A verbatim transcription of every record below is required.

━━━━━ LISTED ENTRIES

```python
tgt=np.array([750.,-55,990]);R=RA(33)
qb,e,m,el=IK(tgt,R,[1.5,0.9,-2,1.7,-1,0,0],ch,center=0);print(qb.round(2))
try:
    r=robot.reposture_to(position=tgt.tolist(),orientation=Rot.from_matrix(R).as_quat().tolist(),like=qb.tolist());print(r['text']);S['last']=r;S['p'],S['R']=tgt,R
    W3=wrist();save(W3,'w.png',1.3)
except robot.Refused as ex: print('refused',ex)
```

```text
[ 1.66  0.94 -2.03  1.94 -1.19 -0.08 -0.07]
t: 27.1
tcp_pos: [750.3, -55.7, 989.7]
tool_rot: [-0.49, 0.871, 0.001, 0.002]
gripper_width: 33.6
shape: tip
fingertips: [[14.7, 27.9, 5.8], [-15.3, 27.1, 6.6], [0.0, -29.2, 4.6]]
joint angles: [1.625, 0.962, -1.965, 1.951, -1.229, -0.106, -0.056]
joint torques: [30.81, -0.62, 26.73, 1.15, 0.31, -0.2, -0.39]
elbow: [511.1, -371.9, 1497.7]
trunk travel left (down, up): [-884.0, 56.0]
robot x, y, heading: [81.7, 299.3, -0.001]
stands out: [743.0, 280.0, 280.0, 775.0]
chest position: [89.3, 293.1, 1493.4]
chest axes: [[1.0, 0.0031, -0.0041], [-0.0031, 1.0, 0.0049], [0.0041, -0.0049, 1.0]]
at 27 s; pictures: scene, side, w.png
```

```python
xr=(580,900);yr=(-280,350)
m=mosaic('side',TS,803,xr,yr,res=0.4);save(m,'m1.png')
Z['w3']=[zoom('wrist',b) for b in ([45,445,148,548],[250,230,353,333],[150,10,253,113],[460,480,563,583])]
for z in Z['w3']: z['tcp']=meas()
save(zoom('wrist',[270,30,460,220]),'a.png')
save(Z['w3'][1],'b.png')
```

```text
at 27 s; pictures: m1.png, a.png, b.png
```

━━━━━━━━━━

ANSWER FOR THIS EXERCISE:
```python
tgt=np.array([750.,-55,990]);R=RA(33)
qb,e,m,el=IK(tgt,R,[1.5,0.9,-2,1.7,-1,0,0],ch,center=0);print(qb.round(2))
try:
    r=robot.reposture_to(position=tgt.tolist(),orientation=Rot.from_matrix(R).as_quat().tolist(),like=qb.tolist());print(r['text']);S['last']=r;S['p'],S['R']=tgt,R
    W3=wrist();save(W3,'w.png',1.3)
except robot.Refused as ex: print('refused',ex)
```

```text
[ 1.66  0.94 -2.03  1.94 -1.19 -0.08 -0.07]
t: 27.1
tcp_pos: [750.3, -55.7, 989.7]
tool_rot: [-0.49, 0.871, 0.001, 0.002]
gripper_width: 33.6
shape: tip
fingertips: [[14.7, 27.9, 5.8], [-15.3, 27.1, 6.6], [0.0, -29.2, 4.6]]
joint angles: [1.625, 0.962, -1.965, 1.951, -1.229, -0.106, -0.056]
joint torques: [30.81, -0.62, 26.73, 1.15, 0.31, -0.2, -0.39]
elbow: [511.1, -371.9, 1497.7]
trunk travel left (down, up): [-884.0, 56.0]
robot x, y, heading: [81.7, 299.3, -0.001]
stands out: [743.0, 280.0, 280.0, 775.0]
chest position: [89.3, 293.1, 1493.4]
chest axes: [[1.0, 0.0031, -0.0041], [-0.0031, 1.0, 0.0049], [0.0041, -0.0049, 1.0]]
at 27 s; pictures: scene, side, w.png
```

```python
xr=(580,900);yr=(-280,350)
m=mosaic('side',TS,803,xr,yr,res=0.4);save(m,'m1.png')
Z['w3']=[zoom('wrist',b) for b in ([45,445,148,548],[250,230,353,333],[150,10,253,113],[460,480,563,583])]
for z in Z['w3']: z['tcp']=meas()
save(zoom('wrist',[270,30,460,220]),'a.png')
save(Z['w3'][1],'b.png')
```

```text
at 27 s; pictures: m1.png, a.png, b.png
```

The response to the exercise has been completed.